Premium Meaning in Legal

Buying multiple options can increase or decrease the risk profile of the position, depending on how it is structured. Accelerate all aspects of your legal work with tools that help you work faster and smarter. Win cases, close deals and grow your business, while saving time and minimizing risk. Premium has several meanings in finance, the first being the total cost of buying an option. A premium is also the difference between the price paid for a fixed-income security and the nominal amount of the security in question. Finally, the premium is also the fixed amount of payment that an insurer regularly needs to provide coverage under a particular insurance plan for a given period. In practice, however, the premium is not always paid at the time of purchase of the policy; Insurance policies are often taken out by brokers and open accounts are held between them and insurers, in which they are debtors of all premiums, and sometimes banknotes or bills of exchange are given for the amount of the premium. The first default in premium payment by a policyholder is called the first unpaid premium. Description: Each premium payment is accompanied by a receipt indicating the next premium payment due date. If the premium is not paid, this date becomes the date of the first unpaid premium.

See also: New business risk assessment, return, annuity, insurable interest, insurability, also known as underwriting, is the methodology used by insurers to assess the risks associated with an insurance policy. The same helps calculate the right premium for an insured. Description: There are different types of risks associated with insurance, such as changes in mortality rates, morbidity rates, disaster risks, etc. The concept of bond premium is directly related to the principle that the price of a bond is inverse to the interest rate; If a fixed-income security is purchased at a premium, it means that the interest rates then in effect are lower than the bond`s coupon rate.

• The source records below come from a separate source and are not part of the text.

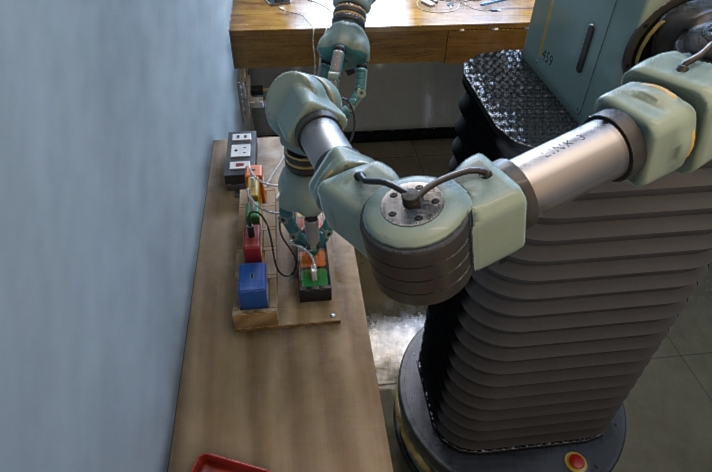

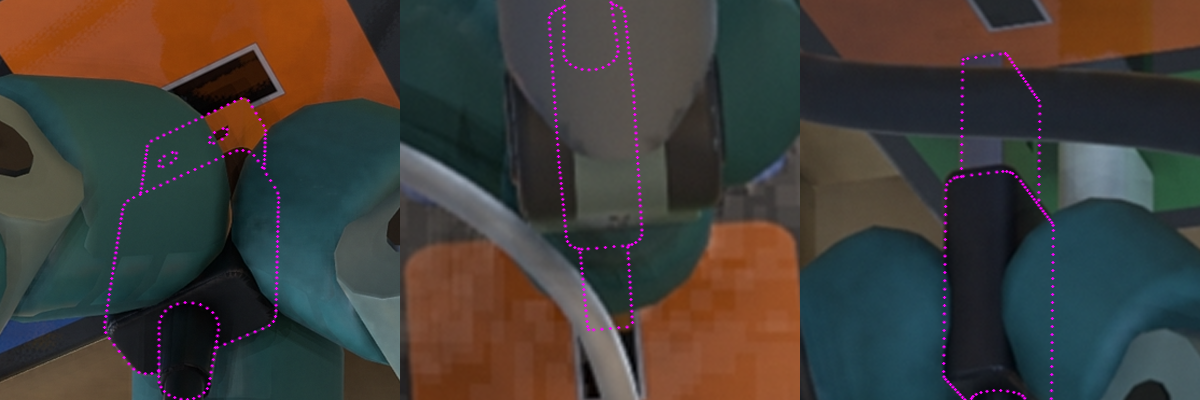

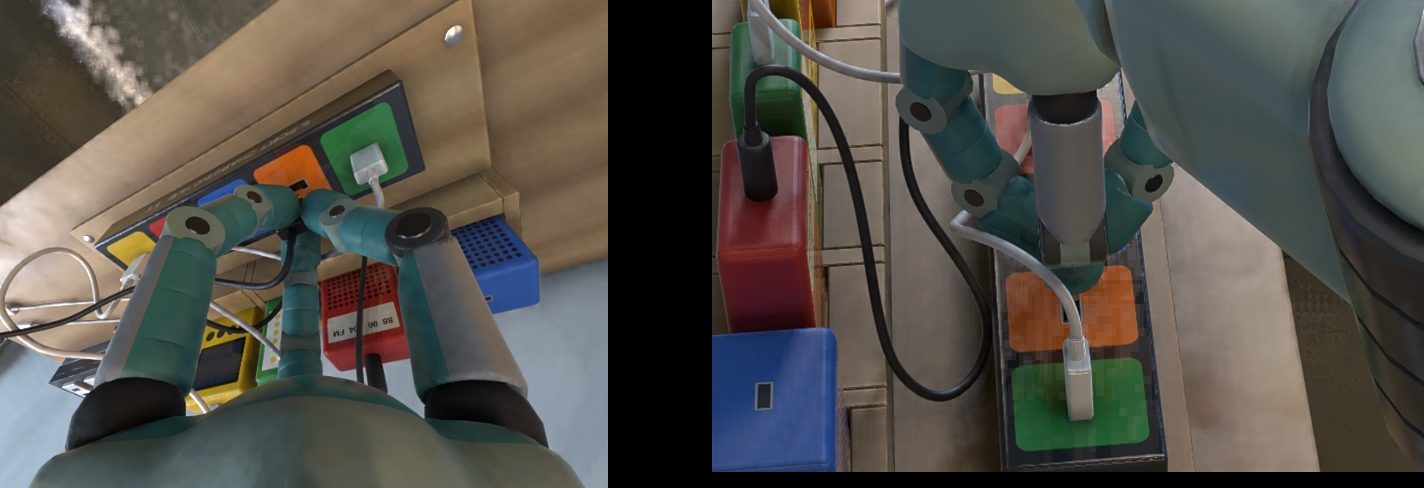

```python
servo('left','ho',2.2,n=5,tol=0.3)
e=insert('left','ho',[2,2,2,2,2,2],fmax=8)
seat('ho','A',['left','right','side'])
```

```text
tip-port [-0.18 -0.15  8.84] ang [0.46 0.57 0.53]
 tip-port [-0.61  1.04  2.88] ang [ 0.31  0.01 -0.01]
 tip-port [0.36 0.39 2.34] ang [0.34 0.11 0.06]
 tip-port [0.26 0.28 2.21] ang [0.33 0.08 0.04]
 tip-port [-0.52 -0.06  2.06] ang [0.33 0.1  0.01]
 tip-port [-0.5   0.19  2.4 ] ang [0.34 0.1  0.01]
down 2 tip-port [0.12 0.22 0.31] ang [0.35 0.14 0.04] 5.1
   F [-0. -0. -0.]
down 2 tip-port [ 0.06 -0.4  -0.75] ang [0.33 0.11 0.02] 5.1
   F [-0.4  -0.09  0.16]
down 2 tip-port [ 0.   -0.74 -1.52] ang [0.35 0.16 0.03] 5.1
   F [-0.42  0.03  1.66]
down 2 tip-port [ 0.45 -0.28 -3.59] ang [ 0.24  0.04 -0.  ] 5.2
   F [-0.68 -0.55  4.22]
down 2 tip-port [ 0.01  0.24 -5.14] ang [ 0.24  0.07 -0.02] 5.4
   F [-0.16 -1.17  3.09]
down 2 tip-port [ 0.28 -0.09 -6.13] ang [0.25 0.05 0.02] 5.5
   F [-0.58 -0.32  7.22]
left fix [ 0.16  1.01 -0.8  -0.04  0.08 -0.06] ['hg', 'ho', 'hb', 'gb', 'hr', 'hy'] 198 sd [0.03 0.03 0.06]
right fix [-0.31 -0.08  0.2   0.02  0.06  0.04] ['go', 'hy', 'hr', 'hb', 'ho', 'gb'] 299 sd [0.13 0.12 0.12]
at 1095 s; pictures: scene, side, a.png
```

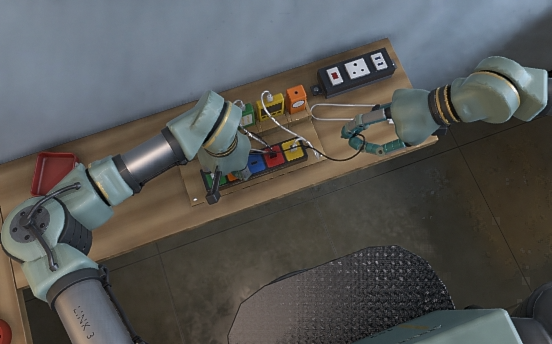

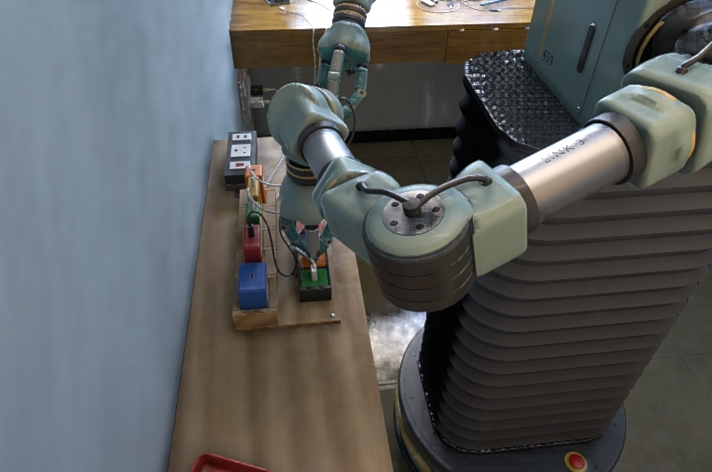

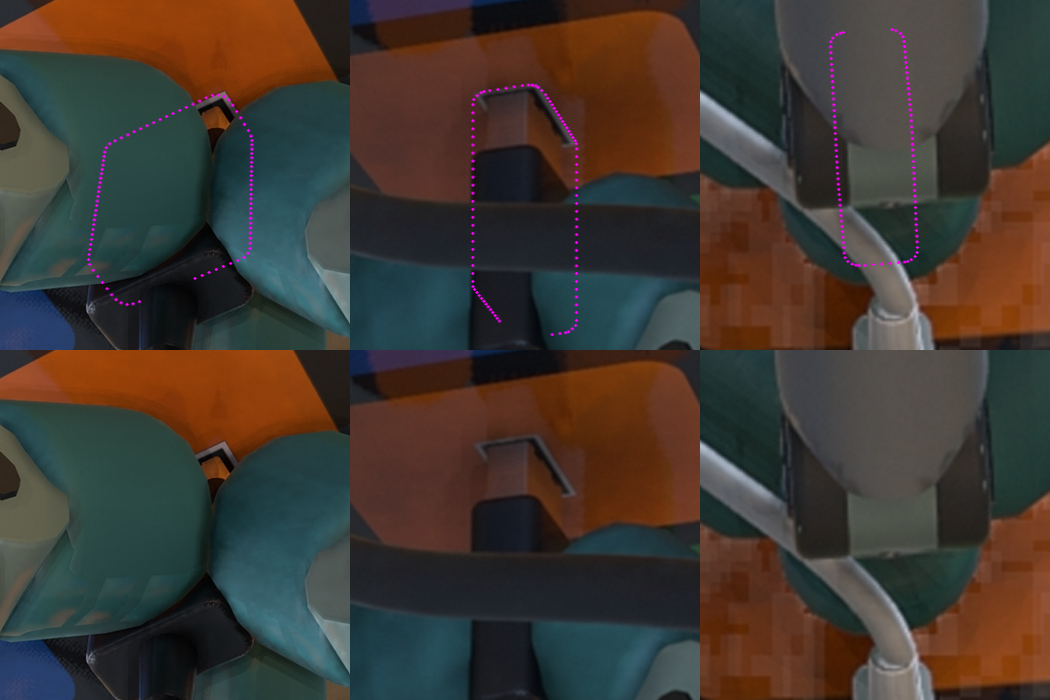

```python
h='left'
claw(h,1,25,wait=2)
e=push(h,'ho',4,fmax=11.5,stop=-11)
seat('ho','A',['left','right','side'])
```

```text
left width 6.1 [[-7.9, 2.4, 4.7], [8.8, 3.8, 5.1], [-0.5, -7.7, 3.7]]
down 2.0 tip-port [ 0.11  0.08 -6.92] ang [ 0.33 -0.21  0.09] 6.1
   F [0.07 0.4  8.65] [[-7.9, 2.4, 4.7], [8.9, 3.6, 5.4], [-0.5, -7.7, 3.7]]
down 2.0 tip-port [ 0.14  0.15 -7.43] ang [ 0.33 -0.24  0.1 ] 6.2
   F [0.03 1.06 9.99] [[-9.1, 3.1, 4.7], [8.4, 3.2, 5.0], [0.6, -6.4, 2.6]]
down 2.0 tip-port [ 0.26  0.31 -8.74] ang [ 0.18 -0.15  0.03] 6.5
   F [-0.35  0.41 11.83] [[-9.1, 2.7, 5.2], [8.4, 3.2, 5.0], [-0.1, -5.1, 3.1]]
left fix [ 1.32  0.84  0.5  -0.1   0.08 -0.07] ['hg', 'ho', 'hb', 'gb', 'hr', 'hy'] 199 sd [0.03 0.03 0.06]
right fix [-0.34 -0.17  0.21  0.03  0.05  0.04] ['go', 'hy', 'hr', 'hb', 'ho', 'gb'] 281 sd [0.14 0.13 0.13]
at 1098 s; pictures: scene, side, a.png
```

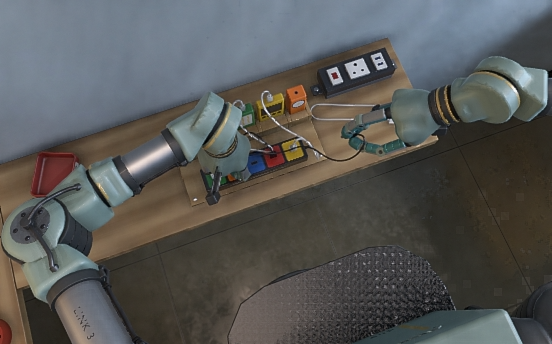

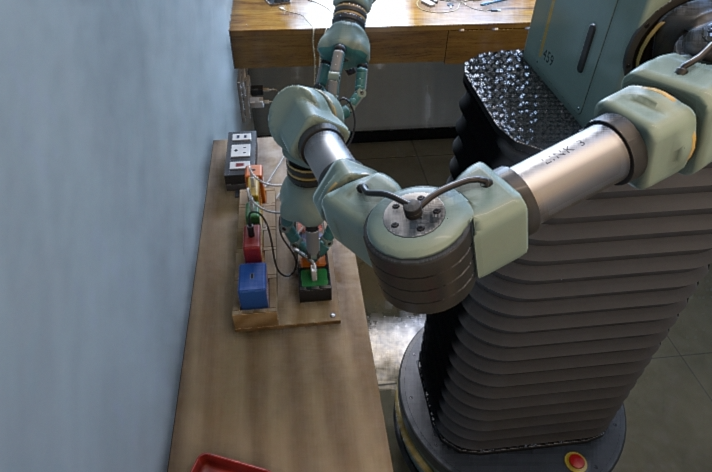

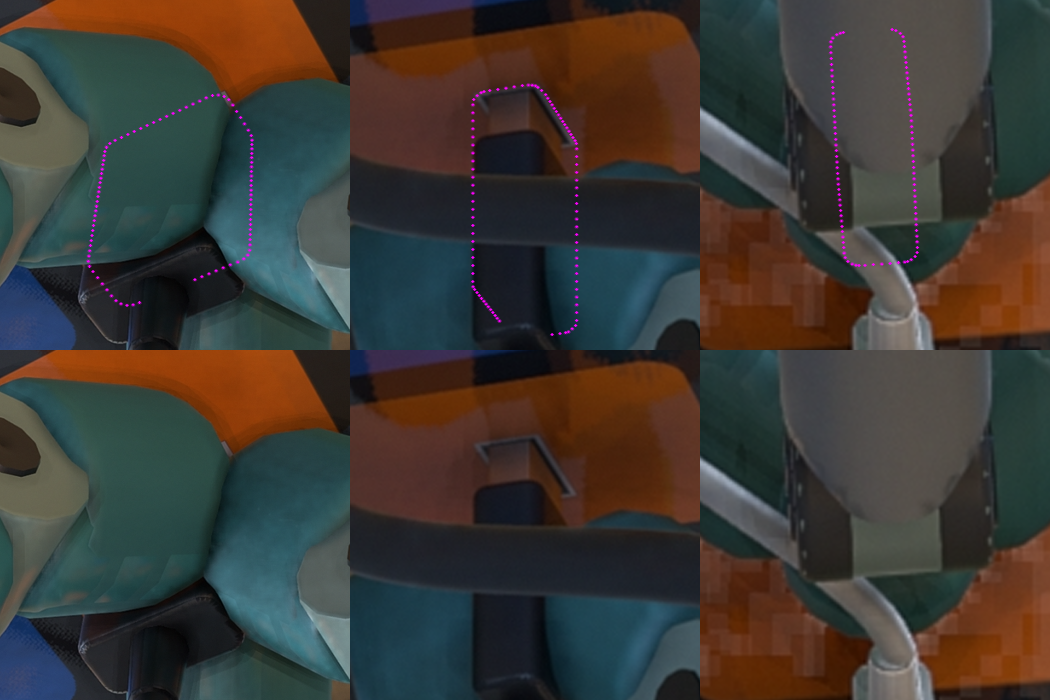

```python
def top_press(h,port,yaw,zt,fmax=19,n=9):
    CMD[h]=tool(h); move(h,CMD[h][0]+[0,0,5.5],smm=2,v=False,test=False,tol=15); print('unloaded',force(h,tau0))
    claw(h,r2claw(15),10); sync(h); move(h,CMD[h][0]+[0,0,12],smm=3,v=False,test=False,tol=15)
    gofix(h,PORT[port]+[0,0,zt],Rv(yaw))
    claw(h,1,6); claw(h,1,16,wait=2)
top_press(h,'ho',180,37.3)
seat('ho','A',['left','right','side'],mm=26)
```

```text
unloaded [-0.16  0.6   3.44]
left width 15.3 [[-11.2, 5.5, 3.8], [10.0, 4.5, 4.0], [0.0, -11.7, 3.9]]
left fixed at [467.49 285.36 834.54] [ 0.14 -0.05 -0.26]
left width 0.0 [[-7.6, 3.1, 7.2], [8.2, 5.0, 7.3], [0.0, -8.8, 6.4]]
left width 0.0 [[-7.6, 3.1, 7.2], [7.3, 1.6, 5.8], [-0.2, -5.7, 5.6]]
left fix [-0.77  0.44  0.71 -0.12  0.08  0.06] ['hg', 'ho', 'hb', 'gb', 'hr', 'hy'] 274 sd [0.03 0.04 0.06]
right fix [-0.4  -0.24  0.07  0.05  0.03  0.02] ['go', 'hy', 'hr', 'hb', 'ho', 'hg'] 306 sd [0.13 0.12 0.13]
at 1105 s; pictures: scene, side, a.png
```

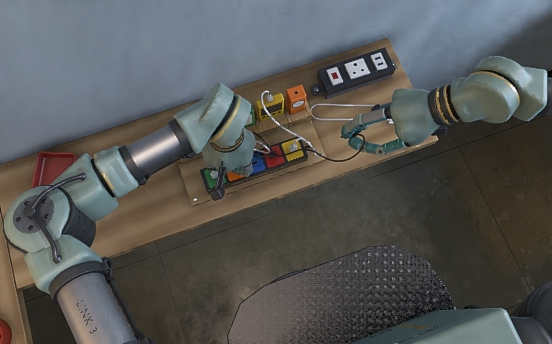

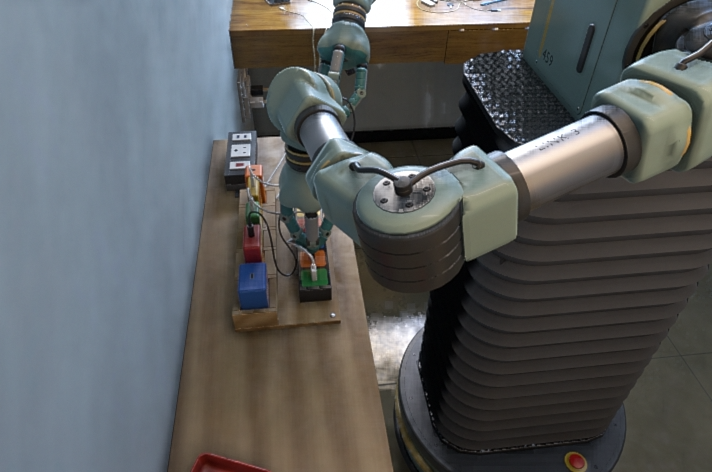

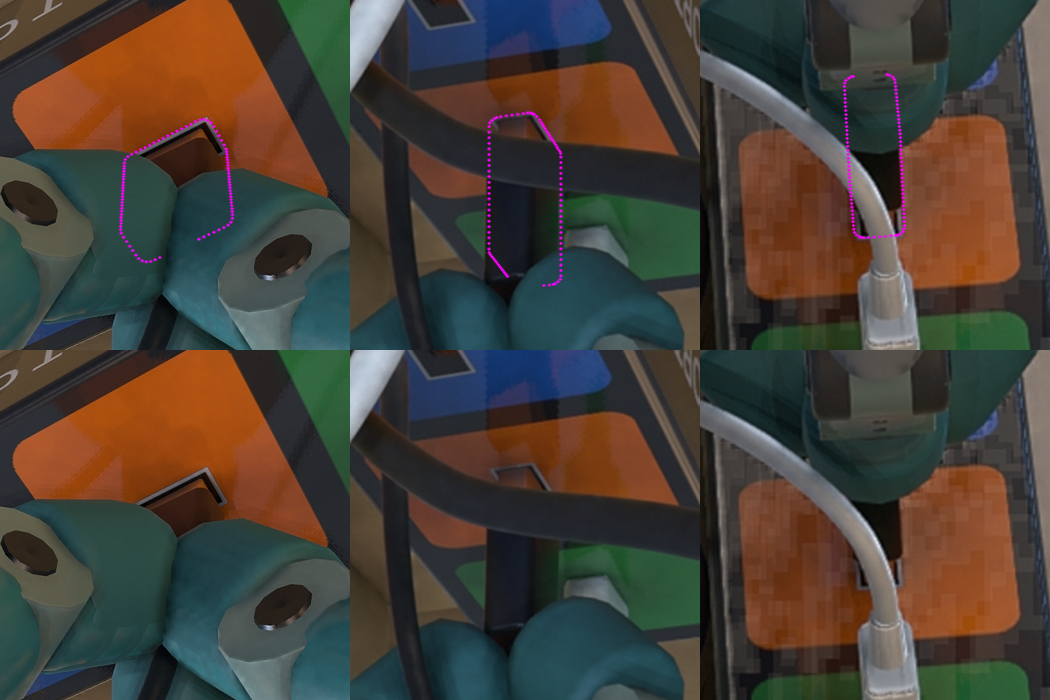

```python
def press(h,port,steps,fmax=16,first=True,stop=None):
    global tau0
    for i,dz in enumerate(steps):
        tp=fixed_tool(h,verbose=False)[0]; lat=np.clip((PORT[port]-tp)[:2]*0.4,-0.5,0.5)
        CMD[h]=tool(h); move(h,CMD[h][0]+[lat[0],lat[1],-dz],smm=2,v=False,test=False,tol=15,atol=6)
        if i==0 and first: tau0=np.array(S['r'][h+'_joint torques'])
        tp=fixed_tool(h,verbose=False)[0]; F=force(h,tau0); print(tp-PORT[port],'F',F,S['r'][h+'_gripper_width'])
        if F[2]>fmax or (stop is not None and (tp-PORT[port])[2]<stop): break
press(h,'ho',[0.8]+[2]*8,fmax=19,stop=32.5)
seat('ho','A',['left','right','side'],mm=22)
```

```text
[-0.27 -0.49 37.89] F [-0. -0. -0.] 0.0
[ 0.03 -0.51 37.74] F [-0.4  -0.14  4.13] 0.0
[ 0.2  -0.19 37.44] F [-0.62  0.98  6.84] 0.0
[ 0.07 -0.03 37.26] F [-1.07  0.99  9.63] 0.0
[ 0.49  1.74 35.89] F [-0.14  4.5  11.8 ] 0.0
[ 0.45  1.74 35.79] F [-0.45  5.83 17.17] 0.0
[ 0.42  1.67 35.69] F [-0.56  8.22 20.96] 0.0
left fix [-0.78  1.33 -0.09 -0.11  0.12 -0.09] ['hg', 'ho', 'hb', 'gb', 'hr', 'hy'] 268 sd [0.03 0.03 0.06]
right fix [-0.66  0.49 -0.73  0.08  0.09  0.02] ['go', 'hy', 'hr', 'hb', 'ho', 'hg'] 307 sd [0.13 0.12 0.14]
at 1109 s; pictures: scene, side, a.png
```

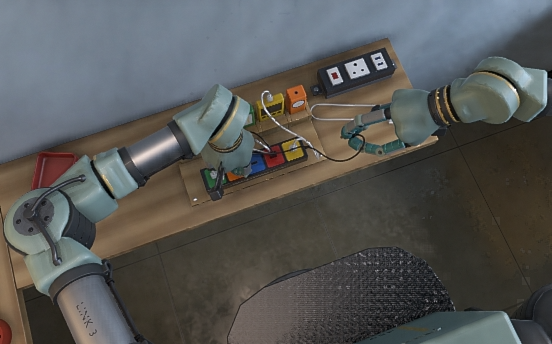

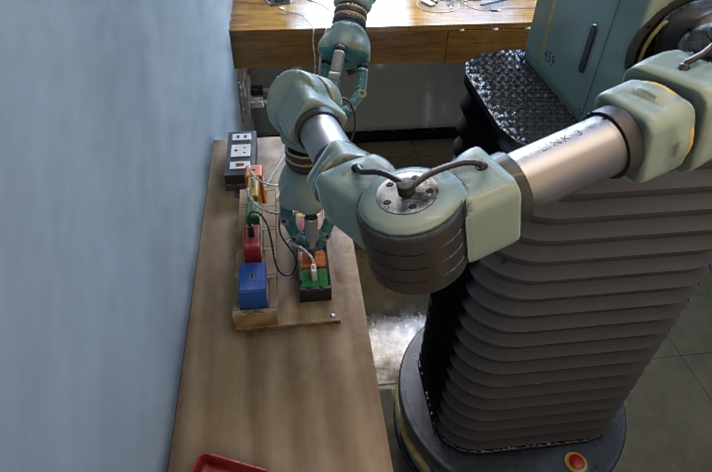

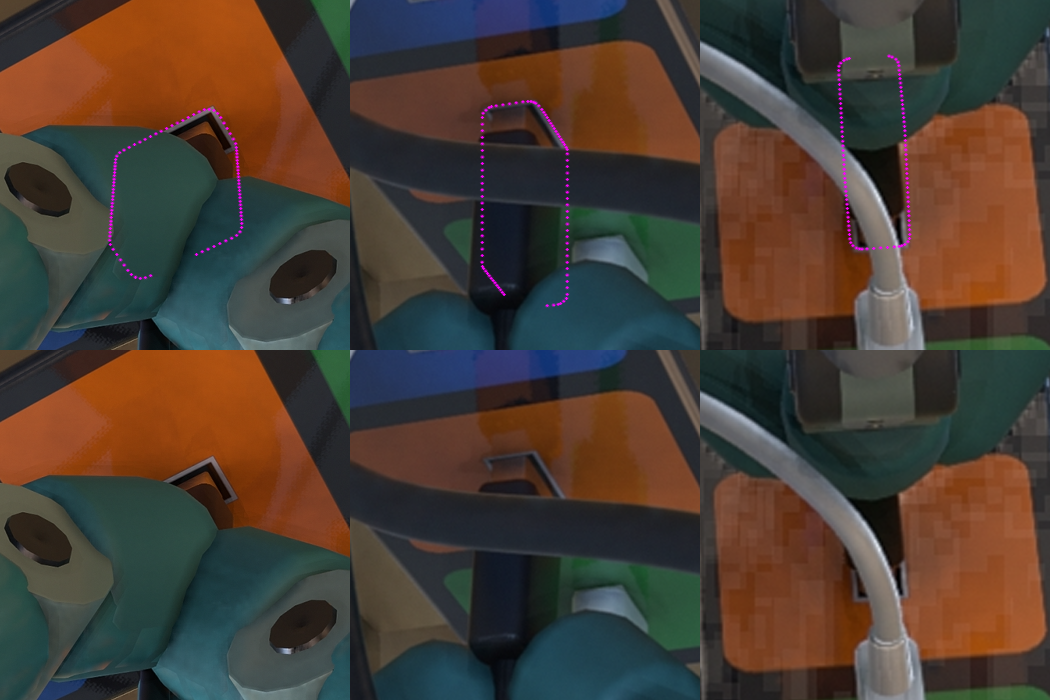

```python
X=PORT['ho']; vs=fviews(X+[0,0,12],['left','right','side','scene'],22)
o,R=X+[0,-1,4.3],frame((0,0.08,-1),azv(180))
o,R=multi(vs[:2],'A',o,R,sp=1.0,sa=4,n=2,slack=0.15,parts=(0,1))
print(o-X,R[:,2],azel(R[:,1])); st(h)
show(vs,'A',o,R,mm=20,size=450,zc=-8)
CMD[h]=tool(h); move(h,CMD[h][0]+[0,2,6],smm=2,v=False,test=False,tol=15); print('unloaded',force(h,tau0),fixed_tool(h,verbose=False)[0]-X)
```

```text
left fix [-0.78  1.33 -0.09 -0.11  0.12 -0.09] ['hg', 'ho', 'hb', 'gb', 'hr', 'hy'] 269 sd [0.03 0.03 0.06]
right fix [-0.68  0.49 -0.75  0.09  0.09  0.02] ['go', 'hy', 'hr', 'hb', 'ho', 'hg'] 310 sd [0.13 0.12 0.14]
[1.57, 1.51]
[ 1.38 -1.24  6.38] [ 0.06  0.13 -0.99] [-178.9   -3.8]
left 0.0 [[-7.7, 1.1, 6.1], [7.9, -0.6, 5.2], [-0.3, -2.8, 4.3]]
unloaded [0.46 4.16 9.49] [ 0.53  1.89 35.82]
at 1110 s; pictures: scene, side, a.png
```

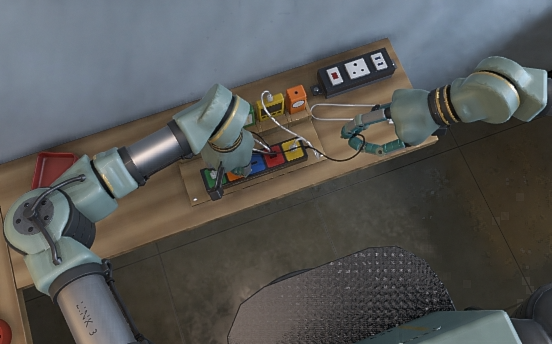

The investor thus pays a premium for an investment that yields an amount higher than the existing interest rates. Premiums are paid for many types of insurance, including health insurance, landlords, and rental insurance. A common example of an insurance premium comes from auto insurance. A vehicle owner can insure the value of their vehicle against losses due to accident, theft, fire, and other possible problems. When awarding a lease, sometimes part of the rent is capitalized and paid as a lump sum at the time of rental. This is called a premium.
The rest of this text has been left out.